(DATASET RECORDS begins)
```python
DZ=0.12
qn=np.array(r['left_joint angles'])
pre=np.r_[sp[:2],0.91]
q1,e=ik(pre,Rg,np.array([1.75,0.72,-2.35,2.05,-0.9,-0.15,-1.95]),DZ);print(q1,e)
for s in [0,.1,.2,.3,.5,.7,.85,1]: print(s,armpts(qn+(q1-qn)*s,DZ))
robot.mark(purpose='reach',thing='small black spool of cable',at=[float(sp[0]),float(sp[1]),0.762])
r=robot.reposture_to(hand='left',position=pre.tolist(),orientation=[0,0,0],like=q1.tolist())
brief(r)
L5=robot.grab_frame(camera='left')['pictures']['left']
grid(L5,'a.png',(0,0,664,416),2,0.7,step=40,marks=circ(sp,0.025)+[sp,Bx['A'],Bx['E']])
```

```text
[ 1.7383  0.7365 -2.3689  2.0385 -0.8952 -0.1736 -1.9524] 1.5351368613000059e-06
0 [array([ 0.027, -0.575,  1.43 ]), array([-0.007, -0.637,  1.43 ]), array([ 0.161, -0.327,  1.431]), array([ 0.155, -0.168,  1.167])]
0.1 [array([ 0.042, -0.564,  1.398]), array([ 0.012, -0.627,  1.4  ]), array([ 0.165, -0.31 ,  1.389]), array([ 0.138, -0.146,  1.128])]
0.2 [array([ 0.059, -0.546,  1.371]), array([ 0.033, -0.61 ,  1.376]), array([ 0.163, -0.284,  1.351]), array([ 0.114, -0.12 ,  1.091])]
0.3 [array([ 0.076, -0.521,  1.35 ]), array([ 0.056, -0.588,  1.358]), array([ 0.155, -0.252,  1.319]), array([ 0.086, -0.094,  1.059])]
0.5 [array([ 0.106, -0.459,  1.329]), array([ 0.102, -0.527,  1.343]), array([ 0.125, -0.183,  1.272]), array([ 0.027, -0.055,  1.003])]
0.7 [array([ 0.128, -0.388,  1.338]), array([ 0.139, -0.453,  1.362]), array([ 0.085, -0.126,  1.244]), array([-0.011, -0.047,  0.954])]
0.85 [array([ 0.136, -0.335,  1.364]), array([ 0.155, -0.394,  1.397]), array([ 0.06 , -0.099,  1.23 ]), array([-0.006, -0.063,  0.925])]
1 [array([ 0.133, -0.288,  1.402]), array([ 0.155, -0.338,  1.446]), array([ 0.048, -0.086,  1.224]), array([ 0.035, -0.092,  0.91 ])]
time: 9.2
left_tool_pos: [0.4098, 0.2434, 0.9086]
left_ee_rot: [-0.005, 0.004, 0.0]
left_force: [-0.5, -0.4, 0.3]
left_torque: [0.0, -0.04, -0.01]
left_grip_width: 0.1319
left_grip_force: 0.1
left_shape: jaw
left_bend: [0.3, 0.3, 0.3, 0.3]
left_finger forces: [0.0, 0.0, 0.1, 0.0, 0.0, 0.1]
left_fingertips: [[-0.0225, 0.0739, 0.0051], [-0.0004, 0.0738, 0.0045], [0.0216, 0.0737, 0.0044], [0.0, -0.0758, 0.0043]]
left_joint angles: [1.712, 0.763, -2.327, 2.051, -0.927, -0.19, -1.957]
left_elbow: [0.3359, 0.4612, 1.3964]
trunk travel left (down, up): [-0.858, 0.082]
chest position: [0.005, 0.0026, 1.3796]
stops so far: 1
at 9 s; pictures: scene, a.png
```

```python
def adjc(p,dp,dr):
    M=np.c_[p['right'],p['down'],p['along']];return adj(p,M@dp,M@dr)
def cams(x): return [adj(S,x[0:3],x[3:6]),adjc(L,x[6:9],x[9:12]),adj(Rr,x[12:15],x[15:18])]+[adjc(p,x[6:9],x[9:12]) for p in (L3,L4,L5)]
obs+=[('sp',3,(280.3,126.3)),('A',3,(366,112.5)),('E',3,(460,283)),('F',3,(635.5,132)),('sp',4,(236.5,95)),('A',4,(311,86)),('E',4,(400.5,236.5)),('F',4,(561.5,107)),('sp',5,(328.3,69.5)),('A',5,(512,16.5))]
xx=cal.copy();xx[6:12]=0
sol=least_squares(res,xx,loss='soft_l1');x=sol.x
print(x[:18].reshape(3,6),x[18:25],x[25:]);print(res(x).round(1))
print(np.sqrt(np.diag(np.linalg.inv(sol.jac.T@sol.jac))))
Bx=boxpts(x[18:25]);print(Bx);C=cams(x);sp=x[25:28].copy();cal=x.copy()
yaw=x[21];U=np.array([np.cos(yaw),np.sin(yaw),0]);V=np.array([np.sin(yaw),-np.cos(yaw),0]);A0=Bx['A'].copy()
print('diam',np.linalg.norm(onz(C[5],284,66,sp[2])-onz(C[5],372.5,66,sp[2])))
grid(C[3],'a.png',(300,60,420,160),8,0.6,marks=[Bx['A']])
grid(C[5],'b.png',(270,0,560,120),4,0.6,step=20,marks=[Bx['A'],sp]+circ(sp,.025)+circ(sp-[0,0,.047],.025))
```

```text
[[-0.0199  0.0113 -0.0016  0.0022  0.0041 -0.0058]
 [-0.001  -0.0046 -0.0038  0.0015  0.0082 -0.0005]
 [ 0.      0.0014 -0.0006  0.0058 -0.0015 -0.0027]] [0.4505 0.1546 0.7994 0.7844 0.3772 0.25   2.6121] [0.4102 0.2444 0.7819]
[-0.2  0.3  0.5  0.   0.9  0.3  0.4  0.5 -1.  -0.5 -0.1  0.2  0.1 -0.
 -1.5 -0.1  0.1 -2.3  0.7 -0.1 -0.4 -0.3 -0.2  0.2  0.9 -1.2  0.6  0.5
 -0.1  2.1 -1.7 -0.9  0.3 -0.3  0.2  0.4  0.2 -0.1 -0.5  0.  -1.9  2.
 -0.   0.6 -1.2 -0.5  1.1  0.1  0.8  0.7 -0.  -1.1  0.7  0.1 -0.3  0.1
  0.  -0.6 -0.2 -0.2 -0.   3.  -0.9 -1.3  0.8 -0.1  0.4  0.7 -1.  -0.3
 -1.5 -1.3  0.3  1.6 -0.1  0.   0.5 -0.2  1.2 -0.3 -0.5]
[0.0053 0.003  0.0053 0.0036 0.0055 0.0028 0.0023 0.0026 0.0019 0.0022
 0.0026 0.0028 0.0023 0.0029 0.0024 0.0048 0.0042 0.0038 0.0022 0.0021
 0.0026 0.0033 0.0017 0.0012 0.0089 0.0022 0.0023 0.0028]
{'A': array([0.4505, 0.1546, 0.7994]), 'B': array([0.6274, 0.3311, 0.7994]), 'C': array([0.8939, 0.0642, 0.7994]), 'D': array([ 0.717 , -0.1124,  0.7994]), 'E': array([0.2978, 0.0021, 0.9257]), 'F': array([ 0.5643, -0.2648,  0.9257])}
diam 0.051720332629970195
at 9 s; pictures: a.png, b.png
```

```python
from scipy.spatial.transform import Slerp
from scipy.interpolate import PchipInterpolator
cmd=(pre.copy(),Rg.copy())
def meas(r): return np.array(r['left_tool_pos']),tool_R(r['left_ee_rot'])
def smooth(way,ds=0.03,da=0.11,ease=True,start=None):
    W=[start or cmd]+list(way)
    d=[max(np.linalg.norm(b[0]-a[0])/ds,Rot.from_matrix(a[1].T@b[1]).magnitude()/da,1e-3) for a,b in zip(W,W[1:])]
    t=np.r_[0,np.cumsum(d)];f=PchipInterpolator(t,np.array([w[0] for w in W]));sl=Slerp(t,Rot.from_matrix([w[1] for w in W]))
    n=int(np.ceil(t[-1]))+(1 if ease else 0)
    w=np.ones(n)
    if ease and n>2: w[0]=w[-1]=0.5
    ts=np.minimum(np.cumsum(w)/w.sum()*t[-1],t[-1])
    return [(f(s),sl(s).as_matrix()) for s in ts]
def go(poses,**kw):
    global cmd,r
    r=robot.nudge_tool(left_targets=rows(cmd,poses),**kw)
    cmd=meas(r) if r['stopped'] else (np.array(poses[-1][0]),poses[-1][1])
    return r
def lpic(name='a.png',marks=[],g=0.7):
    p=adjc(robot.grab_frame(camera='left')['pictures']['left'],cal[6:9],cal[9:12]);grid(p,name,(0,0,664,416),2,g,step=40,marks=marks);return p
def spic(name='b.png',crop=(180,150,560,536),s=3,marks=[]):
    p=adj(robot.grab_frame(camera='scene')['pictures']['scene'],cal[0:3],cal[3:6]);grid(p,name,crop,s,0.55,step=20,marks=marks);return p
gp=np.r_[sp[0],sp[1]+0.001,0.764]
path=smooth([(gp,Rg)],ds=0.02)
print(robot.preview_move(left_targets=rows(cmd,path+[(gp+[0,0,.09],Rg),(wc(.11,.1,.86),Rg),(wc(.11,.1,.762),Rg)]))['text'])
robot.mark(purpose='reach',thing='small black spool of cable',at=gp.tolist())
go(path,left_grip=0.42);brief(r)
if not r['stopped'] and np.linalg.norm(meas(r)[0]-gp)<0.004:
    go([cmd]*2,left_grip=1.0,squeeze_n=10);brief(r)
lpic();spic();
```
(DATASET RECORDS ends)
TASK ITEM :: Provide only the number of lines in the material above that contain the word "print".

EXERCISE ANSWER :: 7